Sometimes, there’s a man, well, he’s the man for his time and place. He fits right in there.The Stranger – The Big Lebowski
ISN’T this why we love West Ham? That frustrating, maddening, consistently awful team that just once in every while will bring us fleeting moments of the purest, most unadulterated joy imaginable.
Saturday’s win over Chelsea contained just such an instant, as emotionally spent, 33-year-old debutant goalkeeper David Martin slumped at the final whistle before climving to the press box and tearfully embracing his father, club legend Alvin.
The Hammers had ended a dismal run of just two points from the last 21 to beat cross-town rivals Chelsea on their manor and dispel, for a few heady hours at least, all the concerns over how the club is run.
This blog is going to take time out from tactics, club gossip, intra-fan animosities and all the rest to just enjoy the moment.
“One David Martin, there’s only ONE David Martin!”
Let’s be honest, the keeper wasn’t too severely tested by a toothless Chelsea side stripped of their main attacking threat by an injury to Tammy Abraham. He did spill a couple of fairly routine catches, as well as allowing a seemingly harmless cross to rebound to safety from his near post.
Nobody cared. Every catch, every kick was cheered to the rafters by boisterous Hammers supporters relieved of the spectacle of the incompetent Roberto flapping around. At least if Martin were to be a useless goalkeeper he was OUR useless goalkeeper.

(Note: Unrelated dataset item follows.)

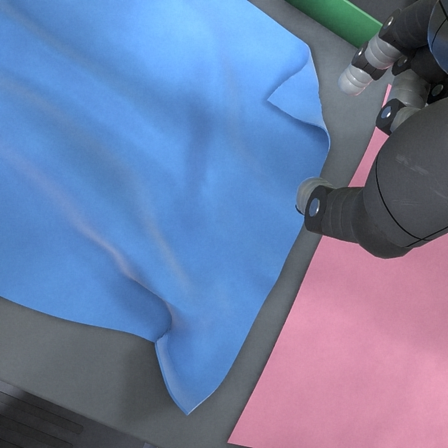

The fact is when when it came to the crunch Martin performed well. And at the final whistle the player slumped to the ground drained, having helped his boyhood team to three points courtesy of Aaron Creswell’s tidy finish. After being dragged to his feet by grateful team-mates came the trek up the terrace to a father who had made 596 Hammers appearances over a 21-season career.
Both men were in tears. Who wouldn’t be – there wasn’t a dry eye in this household!

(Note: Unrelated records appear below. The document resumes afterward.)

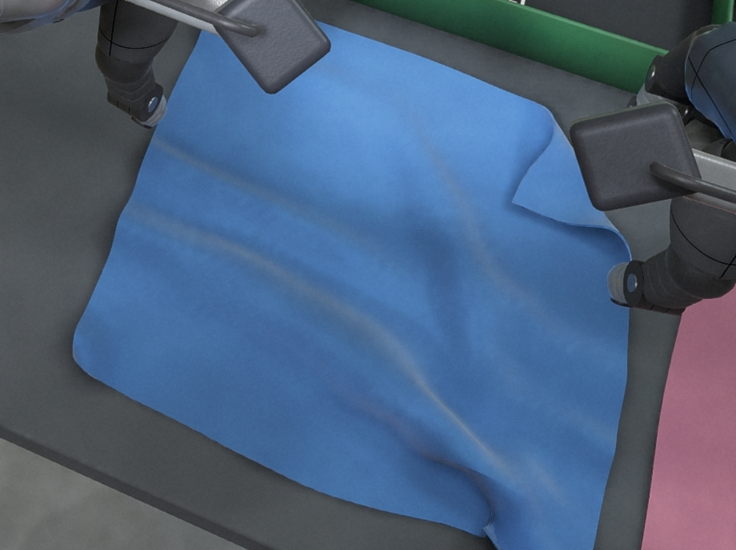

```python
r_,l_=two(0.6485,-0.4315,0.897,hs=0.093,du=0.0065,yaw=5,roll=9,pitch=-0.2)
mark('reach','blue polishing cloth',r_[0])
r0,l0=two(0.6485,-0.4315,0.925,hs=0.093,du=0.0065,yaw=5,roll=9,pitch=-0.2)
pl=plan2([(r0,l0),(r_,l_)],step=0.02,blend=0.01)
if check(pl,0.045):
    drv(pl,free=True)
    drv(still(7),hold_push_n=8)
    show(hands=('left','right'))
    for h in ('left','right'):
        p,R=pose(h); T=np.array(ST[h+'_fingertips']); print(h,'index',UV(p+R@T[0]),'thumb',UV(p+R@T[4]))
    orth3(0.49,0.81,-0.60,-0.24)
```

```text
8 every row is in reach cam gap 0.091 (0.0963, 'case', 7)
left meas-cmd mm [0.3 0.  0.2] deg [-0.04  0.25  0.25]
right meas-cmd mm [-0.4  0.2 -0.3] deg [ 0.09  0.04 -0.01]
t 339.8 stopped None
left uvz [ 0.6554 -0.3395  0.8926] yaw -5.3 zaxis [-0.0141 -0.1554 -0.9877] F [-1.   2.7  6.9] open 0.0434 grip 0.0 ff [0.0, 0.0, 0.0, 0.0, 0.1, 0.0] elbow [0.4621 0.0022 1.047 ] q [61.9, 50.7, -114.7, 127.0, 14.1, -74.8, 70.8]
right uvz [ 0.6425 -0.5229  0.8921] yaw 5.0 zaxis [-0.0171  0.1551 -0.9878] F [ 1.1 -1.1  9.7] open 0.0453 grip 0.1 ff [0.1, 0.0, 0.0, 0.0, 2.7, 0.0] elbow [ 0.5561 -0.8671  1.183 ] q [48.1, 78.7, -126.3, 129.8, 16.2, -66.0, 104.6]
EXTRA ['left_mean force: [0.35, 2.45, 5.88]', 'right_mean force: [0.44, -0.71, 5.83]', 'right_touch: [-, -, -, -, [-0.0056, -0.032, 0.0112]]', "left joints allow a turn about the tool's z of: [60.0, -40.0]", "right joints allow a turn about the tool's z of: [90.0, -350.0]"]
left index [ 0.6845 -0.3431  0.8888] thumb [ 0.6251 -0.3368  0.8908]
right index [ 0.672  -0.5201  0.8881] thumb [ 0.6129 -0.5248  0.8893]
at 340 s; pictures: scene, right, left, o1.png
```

Just one sour thought – the most recent time West Ham won at Stamford Bridge, a 3-2 victory in September 2002, the team went on to be relegated from the Premier League. But then, that side didn’t possess David Martin, a man of impeccable Hammers heritage and massive good character.
The story began midway through West Ham’s best ever league season of 1985-86. Four days after the Hammers had travelled back from a 3-1 league defeat to eventual champions Liverpool, centre-back and Bootle-born Alvin Martin welcomed into the world his first child, son David. Born in Romford on the 22nd of January the lad grew up showing all the promise of his father as a defender. Signed by Tottenham on schoolboy terms the player converted to a keeper and after a spell with Wimbledon made the reverse journey to his father by signing for Liverpool. Unfortunately, at 6ft 1in Martin was short for a contemporary goalie and never made a first team appearance. Following a series of loans Martin returned to Wimbledon – by now Milton Keynes Dons – and settled for seven years where he built a reputation as a solid if unspectacular player. Then followed a move to Millwall where an uncharacteristic howler during a cup match against Brighton effectively ended his Lions career. Picked up by West Ham on a free as a “training keeper” to work with first choice Lukasz Fabianski and understudy Roberto Jimenez, Martin’s chances of gaining the Premier League appearance he had always craved appeared as remote as ever. That was until the Polish stopper suffered a torn thigh muscle taking a goal kick against Bournemouth. Roberto proved to be a hopeless deputy, conceding 14 goals in just seven starts. Numerous unforced errors led to a slump in form and confidence of the entire team before manager Manuel Pellegrini, under pressure for his job, picked Martin for the derby game at Stamford Bridge.